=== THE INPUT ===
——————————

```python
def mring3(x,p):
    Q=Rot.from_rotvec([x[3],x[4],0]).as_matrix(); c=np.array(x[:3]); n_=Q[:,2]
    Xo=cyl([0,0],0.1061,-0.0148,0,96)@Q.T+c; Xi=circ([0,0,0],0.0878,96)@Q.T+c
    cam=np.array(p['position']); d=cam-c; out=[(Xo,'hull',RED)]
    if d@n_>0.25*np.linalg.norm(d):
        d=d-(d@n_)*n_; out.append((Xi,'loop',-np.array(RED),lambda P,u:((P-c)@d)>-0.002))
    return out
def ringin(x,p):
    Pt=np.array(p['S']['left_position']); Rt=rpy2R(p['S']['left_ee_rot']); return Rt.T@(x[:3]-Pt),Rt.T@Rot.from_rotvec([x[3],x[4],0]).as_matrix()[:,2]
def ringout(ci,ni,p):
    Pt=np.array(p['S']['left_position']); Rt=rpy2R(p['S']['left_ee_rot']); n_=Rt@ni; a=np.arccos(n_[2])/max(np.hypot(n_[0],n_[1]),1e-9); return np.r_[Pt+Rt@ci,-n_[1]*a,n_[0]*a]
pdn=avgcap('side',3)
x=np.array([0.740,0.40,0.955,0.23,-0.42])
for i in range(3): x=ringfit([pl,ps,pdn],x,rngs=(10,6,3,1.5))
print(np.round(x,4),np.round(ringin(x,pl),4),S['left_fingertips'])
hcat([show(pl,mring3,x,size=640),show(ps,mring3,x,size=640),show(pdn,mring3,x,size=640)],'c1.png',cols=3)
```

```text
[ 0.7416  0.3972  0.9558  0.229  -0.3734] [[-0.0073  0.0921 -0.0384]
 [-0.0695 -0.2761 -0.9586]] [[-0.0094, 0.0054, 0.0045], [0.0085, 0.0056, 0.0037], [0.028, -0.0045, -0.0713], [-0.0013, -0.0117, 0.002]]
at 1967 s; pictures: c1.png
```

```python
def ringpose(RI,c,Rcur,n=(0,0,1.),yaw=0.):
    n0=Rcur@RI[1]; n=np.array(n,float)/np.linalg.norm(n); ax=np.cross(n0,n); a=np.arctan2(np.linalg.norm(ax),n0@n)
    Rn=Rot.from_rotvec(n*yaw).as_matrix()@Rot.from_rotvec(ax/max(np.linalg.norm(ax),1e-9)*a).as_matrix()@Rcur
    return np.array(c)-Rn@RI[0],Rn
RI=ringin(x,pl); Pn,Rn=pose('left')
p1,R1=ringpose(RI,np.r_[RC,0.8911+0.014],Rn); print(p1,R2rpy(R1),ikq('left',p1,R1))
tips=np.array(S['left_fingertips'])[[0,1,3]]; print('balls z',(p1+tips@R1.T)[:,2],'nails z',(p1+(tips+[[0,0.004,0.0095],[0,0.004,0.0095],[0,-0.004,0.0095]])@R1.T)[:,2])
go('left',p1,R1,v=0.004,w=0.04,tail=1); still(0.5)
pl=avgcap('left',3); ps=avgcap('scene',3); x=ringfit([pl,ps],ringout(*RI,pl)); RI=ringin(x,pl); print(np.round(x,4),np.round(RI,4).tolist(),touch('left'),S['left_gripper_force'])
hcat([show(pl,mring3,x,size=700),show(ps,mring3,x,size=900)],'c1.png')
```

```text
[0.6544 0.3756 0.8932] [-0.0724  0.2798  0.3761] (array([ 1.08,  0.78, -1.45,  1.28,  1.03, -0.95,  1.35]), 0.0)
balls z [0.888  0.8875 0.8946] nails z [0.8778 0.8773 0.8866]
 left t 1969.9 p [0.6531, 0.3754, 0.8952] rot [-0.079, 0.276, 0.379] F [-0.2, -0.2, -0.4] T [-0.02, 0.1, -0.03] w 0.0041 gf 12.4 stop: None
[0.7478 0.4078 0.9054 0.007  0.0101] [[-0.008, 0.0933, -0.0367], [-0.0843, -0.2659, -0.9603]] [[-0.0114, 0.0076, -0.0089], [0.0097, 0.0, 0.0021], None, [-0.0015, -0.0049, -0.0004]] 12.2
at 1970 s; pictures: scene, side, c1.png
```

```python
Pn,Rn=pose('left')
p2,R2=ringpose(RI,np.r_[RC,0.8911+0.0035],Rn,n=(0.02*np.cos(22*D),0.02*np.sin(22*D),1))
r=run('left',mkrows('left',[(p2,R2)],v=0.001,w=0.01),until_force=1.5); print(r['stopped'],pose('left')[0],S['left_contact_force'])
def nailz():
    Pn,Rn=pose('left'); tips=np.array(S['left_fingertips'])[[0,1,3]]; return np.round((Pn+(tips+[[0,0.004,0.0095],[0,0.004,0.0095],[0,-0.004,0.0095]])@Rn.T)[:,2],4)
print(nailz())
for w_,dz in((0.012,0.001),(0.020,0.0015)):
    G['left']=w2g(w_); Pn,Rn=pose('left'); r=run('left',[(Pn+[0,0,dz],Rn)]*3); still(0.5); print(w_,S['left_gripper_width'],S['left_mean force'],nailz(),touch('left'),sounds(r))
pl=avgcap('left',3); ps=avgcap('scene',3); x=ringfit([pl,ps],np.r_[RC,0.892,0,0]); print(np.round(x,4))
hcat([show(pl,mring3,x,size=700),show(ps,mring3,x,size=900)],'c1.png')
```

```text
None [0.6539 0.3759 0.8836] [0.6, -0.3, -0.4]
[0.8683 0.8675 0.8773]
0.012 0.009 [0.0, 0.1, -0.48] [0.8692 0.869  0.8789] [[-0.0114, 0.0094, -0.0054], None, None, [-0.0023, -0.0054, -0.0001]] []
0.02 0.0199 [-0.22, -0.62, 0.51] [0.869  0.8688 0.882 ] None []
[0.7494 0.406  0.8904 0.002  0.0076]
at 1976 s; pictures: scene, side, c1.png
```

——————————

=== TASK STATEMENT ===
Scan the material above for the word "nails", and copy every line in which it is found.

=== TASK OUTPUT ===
tips=np.array(S['left_fingertips'])[[0,1,3]]; print('balls z',(p1+tips@R1.T)[:,2],'nails z',(p1+(tips+[[0,0.004,0.0095],[0,0.004,0.0095],[0,-0.004,0.0095]])@R1.T)[:,2])
balls z [0.888  0.8875 0.8946] nails z [0.8778 0.8773 0.8866]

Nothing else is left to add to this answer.